パレスチナ解放闘争の展望は、これらの新世代指導部とその背後にいる膨大な層のインティファーダ経験者が握っている。彼らがパレスチナの解放のためにそれぞれの旧世代指導部の限界をのりこえ、また諸困難を克服して新たな統一戦線を形成し、真の前衛へと飛躍することによってのみパレスチナ解放運動の爆発的発展は可能になる。
これに対しファタハの旧世代指導部は、自治政府の形成で背景に退いたPLOを再活性化させ、PLOを通じたイスラエルとの対話路線に転換することで危機を乗り切ろうとしている。またハマスやファタハの新世代指導部のもとにある軍事力と対抗するため、アッバス議長のもとにパレスチナ警察・治安機関員6万人を掌握しようとしている。

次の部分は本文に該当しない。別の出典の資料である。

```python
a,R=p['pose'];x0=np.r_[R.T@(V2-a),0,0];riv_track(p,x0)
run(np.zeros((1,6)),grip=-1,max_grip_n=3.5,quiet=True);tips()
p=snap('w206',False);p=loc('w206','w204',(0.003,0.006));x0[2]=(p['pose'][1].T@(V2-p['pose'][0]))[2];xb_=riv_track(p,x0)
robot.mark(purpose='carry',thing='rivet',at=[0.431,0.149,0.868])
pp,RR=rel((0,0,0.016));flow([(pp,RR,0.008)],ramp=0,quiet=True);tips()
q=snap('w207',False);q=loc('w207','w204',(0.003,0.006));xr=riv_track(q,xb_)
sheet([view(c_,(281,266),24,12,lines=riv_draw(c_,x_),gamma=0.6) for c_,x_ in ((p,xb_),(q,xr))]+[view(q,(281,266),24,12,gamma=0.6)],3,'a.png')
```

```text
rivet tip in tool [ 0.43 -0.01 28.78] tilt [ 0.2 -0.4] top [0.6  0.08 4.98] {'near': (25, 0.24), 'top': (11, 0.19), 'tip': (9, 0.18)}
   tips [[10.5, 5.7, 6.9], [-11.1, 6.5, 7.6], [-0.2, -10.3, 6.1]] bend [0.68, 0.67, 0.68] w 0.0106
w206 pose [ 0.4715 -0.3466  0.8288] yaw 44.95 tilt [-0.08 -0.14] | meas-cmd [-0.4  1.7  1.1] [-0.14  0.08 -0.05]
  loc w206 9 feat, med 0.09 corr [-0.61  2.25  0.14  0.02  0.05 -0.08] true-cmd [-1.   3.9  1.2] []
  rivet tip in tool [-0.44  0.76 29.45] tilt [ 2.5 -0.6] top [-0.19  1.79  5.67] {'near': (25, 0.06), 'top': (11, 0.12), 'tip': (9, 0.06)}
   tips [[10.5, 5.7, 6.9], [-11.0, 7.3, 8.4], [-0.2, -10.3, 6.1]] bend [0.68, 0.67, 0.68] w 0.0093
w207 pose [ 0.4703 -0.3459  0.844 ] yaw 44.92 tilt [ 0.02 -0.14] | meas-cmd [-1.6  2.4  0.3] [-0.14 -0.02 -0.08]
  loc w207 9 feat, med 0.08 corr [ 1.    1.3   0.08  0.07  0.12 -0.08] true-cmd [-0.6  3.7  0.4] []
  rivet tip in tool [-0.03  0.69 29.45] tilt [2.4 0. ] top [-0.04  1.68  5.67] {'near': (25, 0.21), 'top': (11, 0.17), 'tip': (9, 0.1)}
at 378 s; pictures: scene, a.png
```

だがファタハの旧世代指導部が米帝やイスラエルと連携しながら、パレスチナ解放運動の戦闘的発展に制動をかけようとしても、今回の選挙で突きつけられた人民大衆の怒りはますます強まり、旧世代指導部の打倒が不可避な情勢がいっそう成熟していくであろう。
パレスチナと連帯し闘おう
わずかな利権と引き換えに自治政府を屈服させ、ペテン的「和平」プロセスに巻き込むことでパレスチナ解放闘争を鎮静化させ、民族抹殺を推進しようとする米帝とイスラエルの目論見が、ハマスの選挙圧勝とファタハの旧世代指導部の決定的後退を契機とする新たな激動期への突入で全面的に崩壊するのは必至だ。
米帝とイスラエルに屈服し続けた旧自治政府指導部の没落によって「和平」策動が崩壊する中で危機にあえぐ米帝とイスラエルは、いっそうパレスチナ民族抹殺の攻撃を激化させるであろう。とりわけイスラエルは、シャロンの事実上の死亡とガザ撤退問題をめぐるリクード党の分裂、エジプトの国会議員選挙でのムスリム同胞団の大躍進(15議席から88議席になり第2党となった)という事態の中で、パレスチナ解放運動の高揚に対する激しい危機感からさらに凶暴な攻撃に打って出るであろう。
だが民族解放を自らの力で闘い取ろうとするパレスチナ人民の熱情は、決して衰退していないことが今回の選挙であらためて鮮明となった。パレスチナ人民は新たな指導部を選択し、そのもとに断固たる武装解放闘争に決起するだろう。旧世代指導部を打倒し、米帝・イスラエルと対決するという二重の困難な闘いに勝利し、パレスチナ人民の闘いはさらに激しく燃え上がるだろう。
英雄的に闘うパレスチナ人民と連帯し、イラク人民・ムスリム人民と連帯して、今こそ決起しよう。4大産別決戦を軸とする今春決戦の中で、イラク反戦闘争を爆発させ、世界革命へ進撃し闘おう。